Steve Cockburn, Amnesty International’s leader of economic and social justice, is calling on Fifa to provide clear guidance for hosts to adhere to its human rights policies. Cockburn also urges Fifa to be willing to suspend the bidding process if significant human rights concerns are not effectively resolved.

The Sports & Rights Alliance stated that FIFA has lost its ability to demand enforceable human rights promises from Saudi Arabia by awarding them the World Cup uncontested.

The Gulf nation declared that it had eliminated the kafala system, which binds workers to their employers. However, Knight insists that Fifa should require reliable assurances that this system has been completely abolished.

The Ministry of Human Resources and Social Development in Saudi Arabia issued a statement detailing the advancements made in workers’ rights in recent years.

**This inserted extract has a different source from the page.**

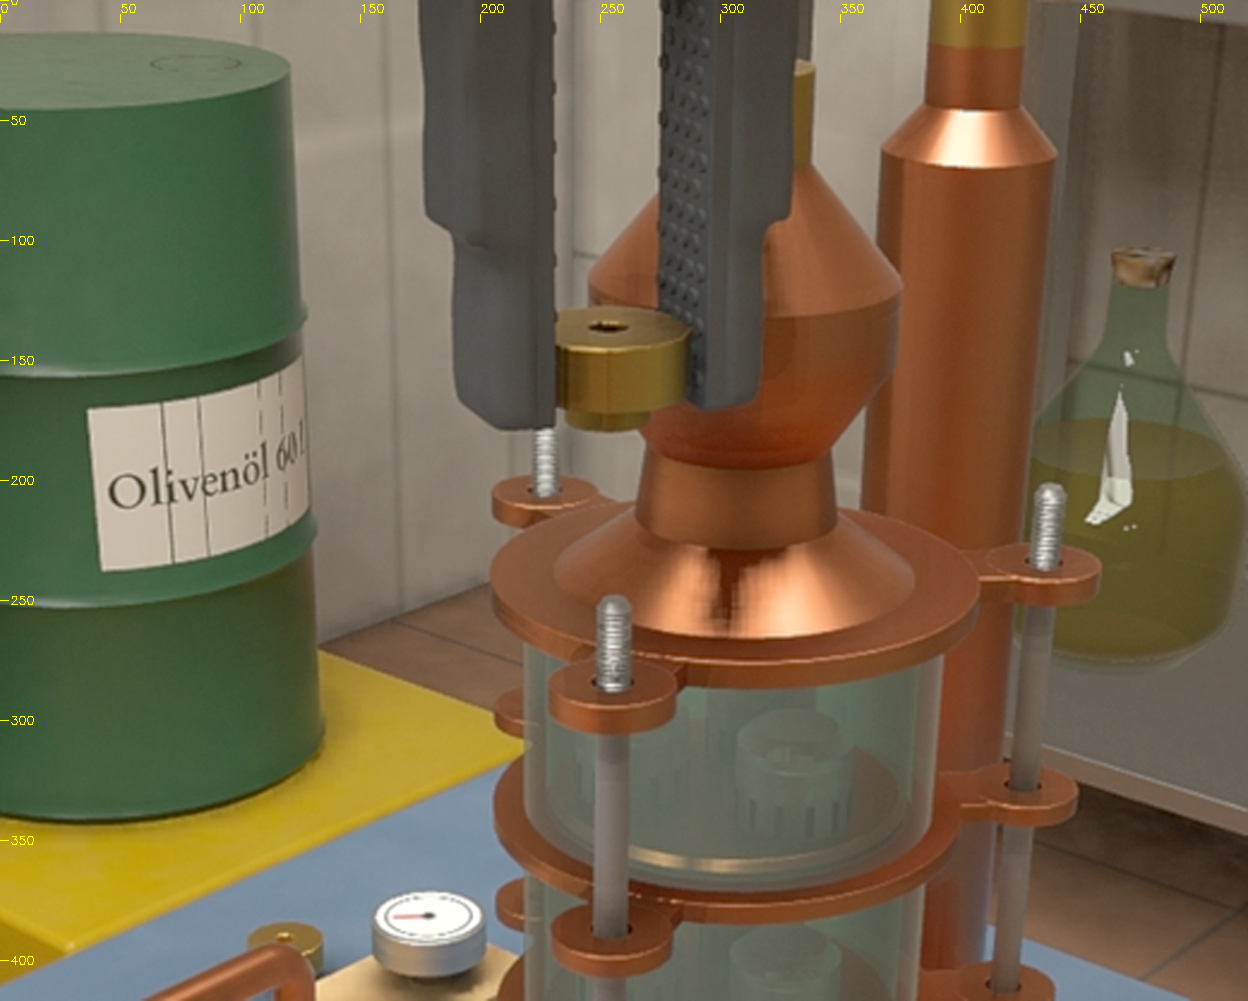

These include the elimination of the kafala system, implementation of a wage protection system, and efforts to regulate the recruitment of migrant workers.

The statement affirmed our dedication to making continuous advancements in labor practices and our tireless efforts to protect the well-being and rights of all workers in the kingdom.

The statement also claims that they have strong regulations and standards in place to protect workers’ rights and that they thoroughly investigate all workplace incidents. They also state that in cases where deaths occur, they handle them according to international standards and may conduct autopsies if necessary.

“Death certificates are issued transparently, adhering to ­established and regulated protocols. Suggestions of negligence or a lack of transparency in this regard are unfounded.”

Despite making several efforts, Fifa failed to reply to inquiries for a statement.